No. ARC (Audio Return Channel) only supports compressed audio like Dolby Digital 5.1. It cannot carry the full Atmos bitstream. eARC is required to transmit Atmos without compression. If your TV only has ARC, you won’t get true Atmos-even if your receiver supports it. Upgrade your TV or connect your streaming device directly to the AVR.
Why does my AVR say "Dolby Digital" instead of "Atmos"?
This usually means your streaming device is sending PCM or your TV is converting the signal. Check your device’s audio output settings and ensure it’s set to "Bitstream" with Atmos enabled. Also confirm your receiver is set to passthrough mode-not processing or upmixing. If you’re playing a non-Atmos title, it’s normal. Stick to Atmos-certified content like "Dune," "Soul," or "The Midnight Sky" to test.
Do I need a 4K TV to use Atmos passthrough?

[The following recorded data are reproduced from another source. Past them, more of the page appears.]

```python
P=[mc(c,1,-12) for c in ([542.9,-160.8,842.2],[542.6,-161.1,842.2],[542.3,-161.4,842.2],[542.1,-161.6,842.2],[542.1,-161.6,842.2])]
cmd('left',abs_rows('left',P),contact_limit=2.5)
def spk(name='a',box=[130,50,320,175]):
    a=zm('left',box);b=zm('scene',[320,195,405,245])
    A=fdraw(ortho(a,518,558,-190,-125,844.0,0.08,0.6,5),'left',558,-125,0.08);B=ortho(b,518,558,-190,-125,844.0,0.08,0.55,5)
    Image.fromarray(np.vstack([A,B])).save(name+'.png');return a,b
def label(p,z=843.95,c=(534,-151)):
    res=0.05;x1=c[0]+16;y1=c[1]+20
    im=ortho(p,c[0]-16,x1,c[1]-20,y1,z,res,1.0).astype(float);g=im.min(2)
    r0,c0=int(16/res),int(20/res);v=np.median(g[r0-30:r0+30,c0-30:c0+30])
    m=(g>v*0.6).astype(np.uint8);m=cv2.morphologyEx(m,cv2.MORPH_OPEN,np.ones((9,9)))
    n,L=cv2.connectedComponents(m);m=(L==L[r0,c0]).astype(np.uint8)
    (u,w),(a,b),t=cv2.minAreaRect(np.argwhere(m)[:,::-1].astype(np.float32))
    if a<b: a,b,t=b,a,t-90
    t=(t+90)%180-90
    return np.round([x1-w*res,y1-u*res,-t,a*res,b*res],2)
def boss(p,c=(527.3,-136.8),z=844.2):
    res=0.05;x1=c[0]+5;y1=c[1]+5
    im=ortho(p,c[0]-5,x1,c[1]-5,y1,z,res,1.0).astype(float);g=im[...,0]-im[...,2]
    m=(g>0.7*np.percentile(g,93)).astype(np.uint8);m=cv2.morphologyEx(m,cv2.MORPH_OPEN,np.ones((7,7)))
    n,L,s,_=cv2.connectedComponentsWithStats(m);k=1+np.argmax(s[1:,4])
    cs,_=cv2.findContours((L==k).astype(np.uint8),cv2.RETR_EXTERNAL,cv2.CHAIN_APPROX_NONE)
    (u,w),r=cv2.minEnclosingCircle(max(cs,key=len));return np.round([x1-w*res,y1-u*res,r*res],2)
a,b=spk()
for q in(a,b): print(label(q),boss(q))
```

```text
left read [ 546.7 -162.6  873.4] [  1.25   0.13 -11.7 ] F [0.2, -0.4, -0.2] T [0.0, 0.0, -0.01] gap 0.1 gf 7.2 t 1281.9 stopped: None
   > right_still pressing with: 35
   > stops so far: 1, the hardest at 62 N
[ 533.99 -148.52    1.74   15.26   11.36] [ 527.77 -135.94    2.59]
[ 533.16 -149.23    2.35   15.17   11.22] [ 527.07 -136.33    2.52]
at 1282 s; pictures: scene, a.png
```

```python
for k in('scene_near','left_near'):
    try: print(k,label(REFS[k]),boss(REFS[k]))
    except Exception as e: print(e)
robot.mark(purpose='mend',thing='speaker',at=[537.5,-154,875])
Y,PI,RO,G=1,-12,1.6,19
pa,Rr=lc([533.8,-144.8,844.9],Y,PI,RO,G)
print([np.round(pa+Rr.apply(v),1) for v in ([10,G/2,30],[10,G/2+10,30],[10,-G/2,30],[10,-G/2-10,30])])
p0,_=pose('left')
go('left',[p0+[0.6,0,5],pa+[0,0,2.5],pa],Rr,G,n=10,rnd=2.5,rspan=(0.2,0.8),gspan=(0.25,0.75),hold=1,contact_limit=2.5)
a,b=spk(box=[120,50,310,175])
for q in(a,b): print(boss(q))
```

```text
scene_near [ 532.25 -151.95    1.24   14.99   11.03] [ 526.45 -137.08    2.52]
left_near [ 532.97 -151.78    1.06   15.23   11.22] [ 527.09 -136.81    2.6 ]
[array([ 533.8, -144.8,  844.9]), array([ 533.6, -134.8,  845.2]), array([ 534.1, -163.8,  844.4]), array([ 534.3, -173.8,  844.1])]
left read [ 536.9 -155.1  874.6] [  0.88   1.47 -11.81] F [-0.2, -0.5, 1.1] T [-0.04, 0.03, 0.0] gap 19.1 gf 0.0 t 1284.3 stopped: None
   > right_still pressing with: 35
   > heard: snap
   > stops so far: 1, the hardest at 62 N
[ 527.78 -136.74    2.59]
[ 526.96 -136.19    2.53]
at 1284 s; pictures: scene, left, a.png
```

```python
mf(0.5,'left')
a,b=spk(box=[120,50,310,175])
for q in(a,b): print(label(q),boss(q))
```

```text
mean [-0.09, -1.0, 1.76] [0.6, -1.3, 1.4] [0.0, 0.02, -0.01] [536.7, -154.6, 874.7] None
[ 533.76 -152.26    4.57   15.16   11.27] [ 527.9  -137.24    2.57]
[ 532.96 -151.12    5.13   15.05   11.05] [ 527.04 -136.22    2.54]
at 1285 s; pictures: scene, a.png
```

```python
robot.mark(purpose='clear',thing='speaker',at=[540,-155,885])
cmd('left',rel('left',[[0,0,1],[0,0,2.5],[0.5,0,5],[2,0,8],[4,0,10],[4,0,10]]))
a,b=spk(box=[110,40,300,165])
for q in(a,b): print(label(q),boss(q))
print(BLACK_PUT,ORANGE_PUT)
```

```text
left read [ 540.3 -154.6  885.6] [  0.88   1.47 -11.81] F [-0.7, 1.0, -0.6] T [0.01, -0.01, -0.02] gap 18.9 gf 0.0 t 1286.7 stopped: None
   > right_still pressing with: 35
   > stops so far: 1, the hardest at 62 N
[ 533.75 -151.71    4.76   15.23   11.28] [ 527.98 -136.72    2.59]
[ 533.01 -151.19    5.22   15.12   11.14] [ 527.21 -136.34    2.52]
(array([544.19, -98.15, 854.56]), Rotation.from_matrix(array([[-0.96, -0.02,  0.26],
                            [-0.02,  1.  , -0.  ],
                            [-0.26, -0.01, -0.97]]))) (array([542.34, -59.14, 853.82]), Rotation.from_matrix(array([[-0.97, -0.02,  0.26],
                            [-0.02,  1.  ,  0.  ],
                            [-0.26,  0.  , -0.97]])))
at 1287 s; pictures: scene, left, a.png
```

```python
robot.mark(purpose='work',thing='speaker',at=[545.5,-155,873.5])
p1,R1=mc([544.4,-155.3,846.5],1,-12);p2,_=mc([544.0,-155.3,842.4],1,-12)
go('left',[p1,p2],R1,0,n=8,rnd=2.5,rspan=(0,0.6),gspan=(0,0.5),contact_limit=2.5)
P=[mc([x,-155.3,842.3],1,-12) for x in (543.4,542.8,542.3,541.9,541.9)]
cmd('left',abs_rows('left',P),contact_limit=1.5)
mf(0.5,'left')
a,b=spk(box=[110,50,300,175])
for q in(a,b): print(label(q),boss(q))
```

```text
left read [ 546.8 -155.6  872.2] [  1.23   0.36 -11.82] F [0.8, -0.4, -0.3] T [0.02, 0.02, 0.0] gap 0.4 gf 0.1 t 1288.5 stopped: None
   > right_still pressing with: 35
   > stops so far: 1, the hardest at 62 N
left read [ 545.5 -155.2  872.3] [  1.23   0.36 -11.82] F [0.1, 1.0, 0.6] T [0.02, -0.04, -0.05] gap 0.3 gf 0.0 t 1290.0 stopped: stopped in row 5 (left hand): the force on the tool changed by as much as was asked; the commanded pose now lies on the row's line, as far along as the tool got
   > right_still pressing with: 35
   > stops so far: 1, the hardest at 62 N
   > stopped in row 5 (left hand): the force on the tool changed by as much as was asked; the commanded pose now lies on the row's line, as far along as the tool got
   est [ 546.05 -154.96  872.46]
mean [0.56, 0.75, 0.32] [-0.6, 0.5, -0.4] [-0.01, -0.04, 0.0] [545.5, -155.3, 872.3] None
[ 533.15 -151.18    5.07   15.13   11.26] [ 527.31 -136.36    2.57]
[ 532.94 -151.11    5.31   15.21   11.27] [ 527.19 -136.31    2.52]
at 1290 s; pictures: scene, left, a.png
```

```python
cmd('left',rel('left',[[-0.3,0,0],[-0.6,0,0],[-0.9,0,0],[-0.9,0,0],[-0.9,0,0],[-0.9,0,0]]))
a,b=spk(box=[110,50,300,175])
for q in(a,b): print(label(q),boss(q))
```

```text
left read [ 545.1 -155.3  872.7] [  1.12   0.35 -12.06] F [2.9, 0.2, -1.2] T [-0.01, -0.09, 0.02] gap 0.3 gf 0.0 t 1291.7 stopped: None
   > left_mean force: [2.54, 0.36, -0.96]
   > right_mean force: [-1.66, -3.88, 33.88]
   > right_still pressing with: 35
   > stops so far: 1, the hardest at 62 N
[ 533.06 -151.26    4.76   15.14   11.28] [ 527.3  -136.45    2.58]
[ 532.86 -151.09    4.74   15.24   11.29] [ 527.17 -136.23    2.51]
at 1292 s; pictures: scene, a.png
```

No. Atmos is an audio format, not video. You can use it with a 1080p TV as long as your AVR and streaming device support Atmos and your HDMI connections are properly configured. The video resolution doesn’t affect audio passthrough-only the HDMI version and settings do.
Can I use an optical cable instead of HDMI for Atmos?
No. Optical cables (TOSLINK) can only carry stereo or compressed 5.1 audio. They cannot transmit Dolby Atmos or DTS:X. HDMI is required for object-based audio. If your receiver only has optical input, you’ll need to upgrade to a model with HDMI inputs.
Is Atmos worth it if I only have two rear speakers?
Yes. Even with a 5.1 setup, Atmos adds height channels through upward-firing speakers or virtual processing. The key is getting the Atmos signal through correctly. A 5.1.2 system (two height speakers) will still create a convincing overhead effect. You don’t need 11 speakers to feel the difference-just a clean signal path.
If you’ve followed these steps and still don’t hear Atmos, try swapping HDMI cables. A faulty cable is the most common hidden culprit. Then reboot everything: streaming device, AVR, and TV. Audio handshake issues are common after firmware updates. Once it’s working, you’ll never go back.